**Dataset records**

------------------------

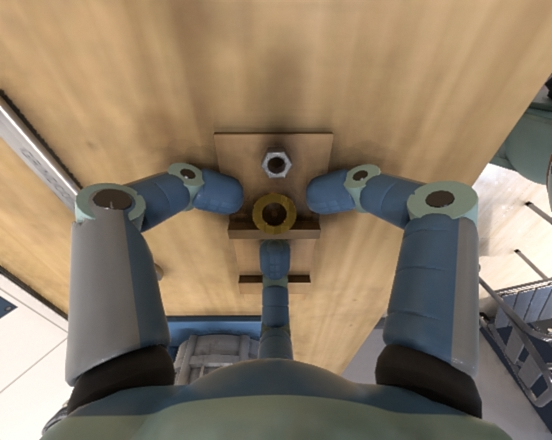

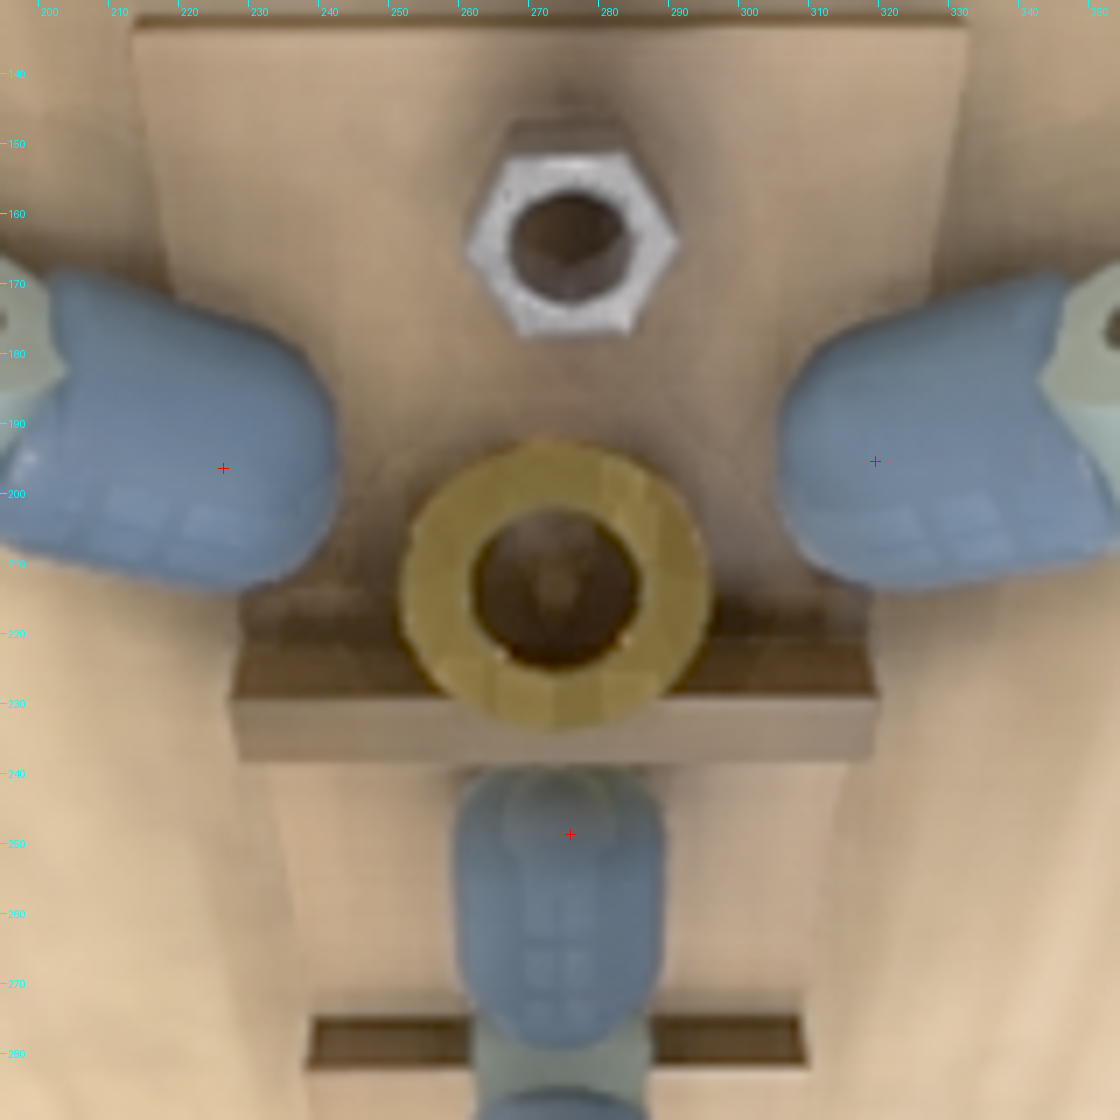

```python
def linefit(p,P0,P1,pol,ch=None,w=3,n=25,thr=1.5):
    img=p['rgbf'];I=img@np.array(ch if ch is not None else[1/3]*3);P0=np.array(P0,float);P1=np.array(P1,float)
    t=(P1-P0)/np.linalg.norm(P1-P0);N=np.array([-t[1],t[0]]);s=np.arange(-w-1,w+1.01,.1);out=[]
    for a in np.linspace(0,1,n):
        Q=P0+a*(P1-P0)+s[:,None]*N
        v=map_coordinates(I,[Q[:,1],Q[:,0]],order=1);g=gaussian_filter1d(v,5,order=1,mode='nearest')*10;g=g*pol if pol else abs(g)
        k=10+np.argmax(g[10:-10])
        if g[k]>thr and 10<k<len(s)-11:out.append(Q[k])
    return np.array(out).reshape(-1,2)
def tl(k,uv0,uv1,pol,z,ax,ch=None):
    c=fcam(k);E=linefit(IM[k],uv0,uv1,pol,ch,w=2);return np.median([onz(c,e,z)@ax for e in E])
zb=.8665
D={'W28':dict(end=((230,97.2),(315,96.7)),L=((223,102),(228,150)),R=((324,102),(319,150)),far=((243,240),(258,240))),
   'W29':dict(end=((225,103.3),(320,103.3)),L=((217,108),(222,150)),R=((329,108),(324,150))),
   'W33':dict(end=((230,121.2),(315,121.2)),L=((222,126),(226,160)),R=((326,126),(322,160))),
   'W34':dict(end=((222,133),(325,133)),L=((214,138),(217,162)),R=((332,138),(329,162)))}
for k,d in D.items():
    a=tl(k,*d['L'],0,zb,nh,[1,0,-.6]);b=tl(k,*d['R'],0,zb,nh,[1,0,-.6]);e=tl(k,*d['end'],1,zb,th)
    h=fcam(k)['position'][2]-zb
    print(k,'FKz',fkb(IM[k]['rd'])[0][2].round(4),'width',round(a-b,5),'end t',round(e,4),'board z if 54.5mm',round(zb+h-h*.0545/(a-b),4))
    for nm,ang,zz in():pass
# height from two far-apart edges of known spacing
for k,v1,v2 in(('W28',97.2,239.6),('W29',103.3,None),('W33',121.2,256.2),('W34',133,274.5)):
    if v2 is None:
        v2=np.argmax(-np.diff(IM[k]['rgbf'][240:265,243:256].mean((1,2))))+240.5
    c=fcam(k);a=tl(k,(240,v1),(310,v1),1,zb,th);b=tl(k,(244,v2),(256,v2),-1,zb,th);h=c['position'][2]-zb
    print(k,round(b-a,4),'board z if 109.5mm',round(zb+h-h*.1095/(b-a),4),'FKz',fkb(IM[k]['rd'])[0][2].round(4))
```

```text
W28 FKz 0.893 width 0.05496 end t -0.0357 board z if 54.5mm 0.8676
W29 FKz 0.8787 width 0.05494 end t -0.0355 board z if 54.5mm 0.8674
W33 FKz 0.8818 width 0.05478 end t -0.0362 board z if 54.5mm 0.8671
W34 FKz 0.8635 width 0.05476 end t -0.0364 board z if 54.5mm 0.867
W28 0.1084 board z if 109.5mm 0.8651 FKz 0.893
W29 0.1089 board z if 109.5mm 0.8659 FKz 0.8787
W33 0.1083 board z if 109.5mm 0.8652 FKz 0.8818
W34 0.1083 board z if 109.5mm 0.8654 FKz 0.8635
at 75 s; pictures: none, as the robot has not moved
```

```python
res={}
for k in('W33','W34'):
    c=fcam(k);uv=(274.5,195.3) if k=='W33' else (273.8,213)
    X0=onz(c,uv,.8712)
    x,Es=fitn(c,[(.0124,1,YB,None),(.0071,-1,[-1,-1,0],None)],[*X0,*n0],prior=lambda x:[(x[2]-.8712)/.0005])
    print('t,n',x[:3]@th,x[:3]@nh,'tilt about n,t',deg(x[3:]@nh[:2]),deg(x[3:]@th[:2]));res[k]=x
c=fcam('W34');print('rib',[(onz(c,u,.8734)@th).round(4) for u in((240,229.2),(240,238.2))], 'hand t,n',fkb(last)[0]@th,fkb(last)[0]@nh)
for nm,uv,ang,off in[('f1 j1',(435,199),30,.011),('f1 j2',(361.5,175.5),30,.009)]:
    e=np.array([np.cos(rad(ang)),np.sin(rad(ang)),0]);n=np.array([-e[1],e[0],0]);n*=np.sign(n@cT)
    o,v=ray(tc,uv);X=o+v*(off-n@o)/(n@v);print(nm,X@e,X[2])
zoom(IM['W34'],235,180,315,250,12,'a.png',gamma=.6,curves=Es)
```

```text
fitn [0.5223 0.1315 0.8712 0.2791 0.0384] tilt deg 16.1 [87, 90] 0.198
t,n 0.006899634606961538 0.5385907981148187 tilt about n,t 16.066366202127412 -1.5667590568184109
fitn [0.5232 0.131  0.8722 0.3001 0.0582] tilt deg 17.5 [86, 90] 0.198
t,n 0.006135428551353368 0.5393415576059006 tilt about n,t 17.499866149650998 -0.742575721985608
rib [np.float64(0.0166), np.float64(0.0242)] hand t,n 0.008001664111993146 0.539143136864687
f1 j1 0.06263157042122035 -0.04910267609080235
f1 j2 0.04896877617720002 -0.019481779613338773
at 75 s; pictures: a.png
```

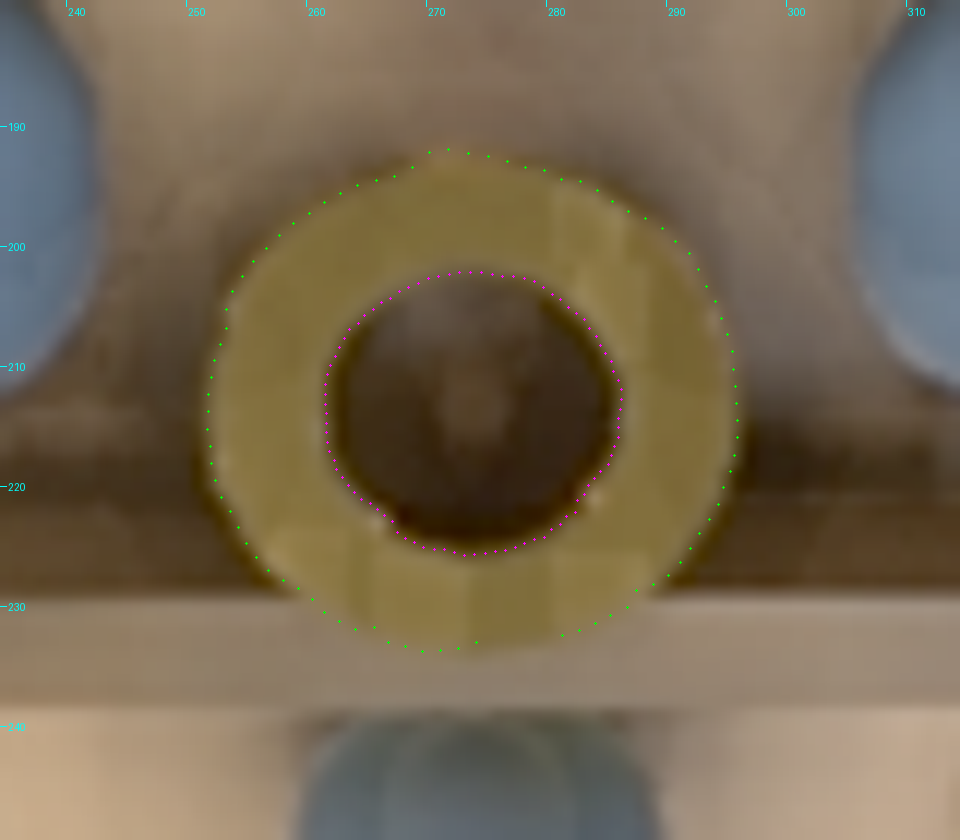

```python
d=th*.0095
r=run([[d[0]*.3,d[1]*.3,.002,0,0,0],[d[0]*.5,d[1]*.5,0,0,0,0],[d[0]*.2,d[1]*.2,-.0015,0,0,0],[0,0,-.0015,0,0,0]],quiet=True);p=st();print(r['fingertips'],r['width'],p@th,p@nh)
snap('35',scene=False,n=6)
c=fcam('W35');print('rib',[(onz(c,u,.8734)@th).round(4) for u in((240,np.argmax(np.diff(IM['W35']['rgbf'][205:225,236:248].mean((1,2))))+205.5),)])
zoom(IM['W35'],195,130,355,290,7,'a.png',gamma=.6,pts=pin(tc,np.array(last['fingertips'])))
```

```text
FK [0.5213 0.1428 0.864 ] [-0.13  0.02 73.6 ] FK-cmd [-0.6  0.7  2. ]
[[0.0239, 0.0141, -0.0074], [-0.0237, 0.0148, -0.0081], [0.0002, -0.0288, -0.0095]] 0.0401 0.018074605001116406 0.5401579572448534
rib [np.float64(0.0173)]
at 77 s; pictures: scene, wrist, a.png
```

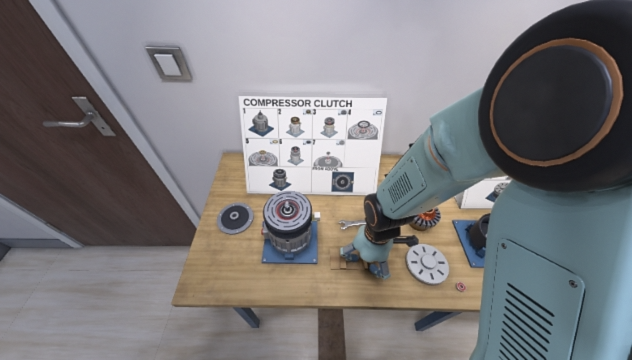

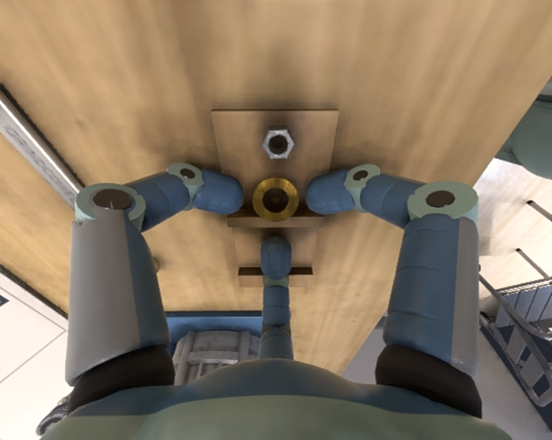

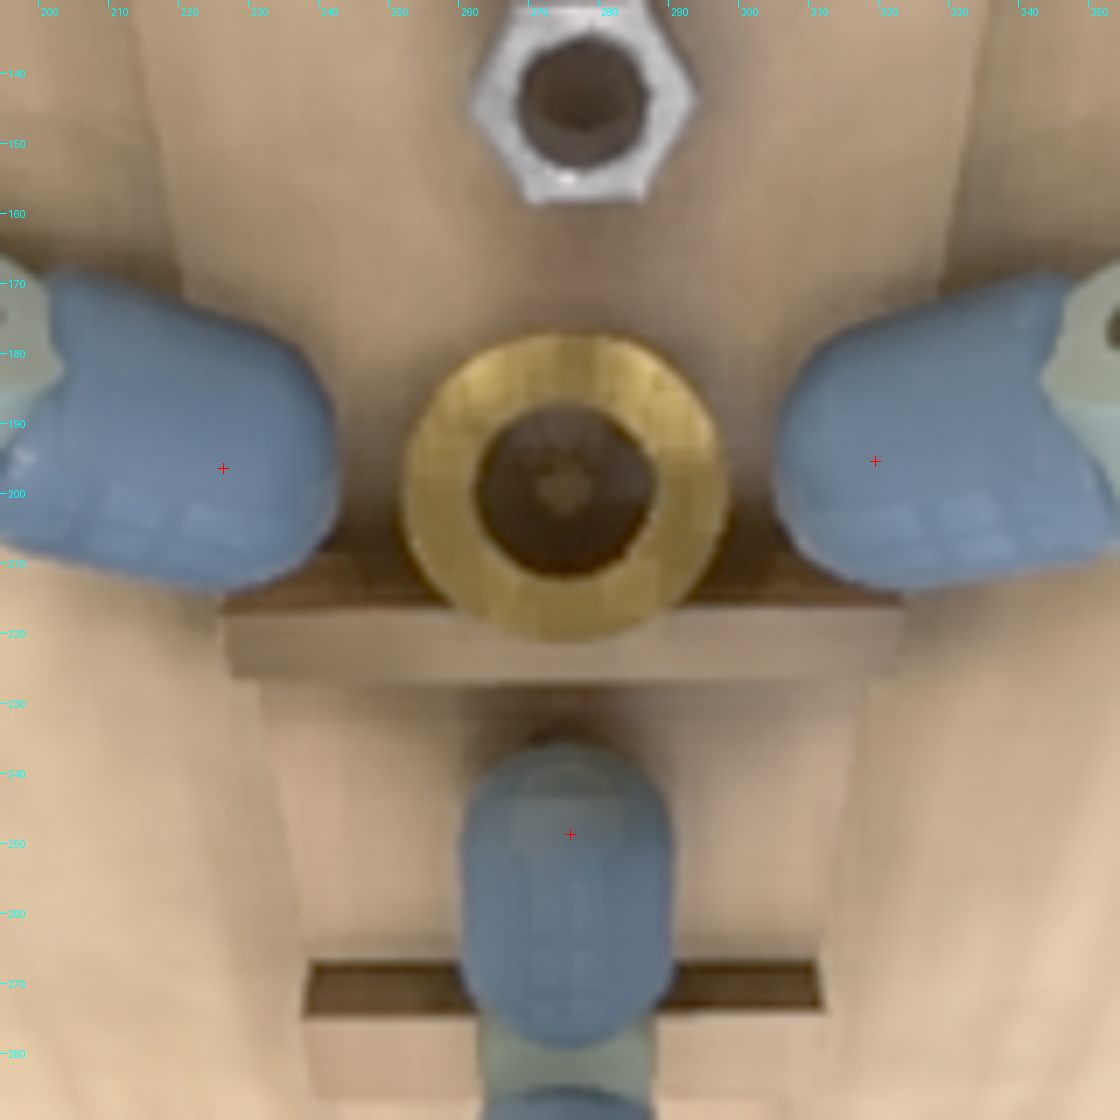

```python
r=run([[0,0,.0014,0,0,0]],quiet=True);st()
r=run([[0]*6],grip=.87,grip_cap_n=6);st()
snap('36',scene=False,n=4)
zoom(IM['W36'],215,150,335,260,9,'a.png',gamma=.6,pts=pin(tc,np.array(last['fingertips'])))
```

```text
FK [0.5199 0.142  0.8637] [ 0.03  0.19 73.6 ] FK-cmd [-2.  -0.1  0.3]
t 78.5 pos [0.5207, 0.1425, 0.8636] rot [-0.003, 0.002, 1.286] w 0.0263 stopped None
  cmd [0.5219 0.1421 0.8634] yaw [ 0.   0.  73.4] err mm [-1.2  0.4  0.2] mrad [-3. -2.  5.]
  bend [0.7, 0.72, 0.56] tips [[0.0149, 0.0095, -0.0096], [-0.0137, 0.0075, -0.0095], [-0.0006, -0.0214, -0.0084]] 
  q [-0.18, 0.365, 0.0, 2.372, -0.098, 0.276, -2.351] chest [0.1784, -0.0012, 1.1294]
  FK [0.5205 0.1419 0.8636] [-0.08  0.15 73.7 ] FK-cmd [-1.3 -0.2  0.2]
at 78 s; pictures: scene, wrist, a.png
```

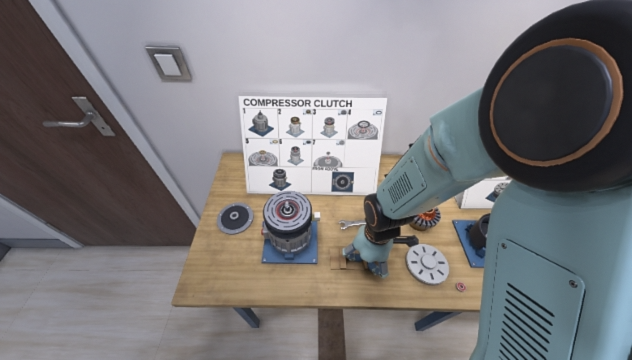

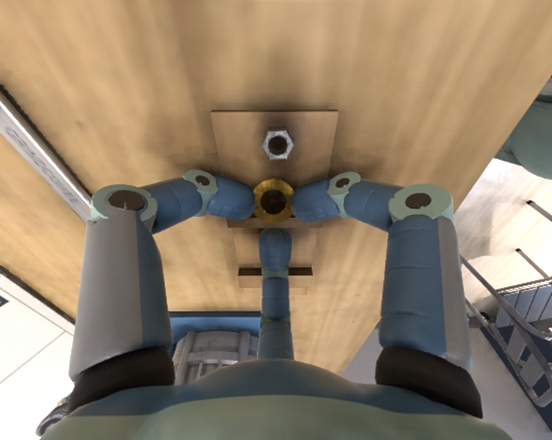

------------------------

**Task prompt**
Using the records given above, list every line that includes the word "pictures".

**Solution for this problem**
at 75 s; pictures: none, as the robot has not moved
at 75 s; pictures: a.png
at 77 s; pictures: scene, wrist, a.png
at 78 s; pictures: scene, wrist, a.png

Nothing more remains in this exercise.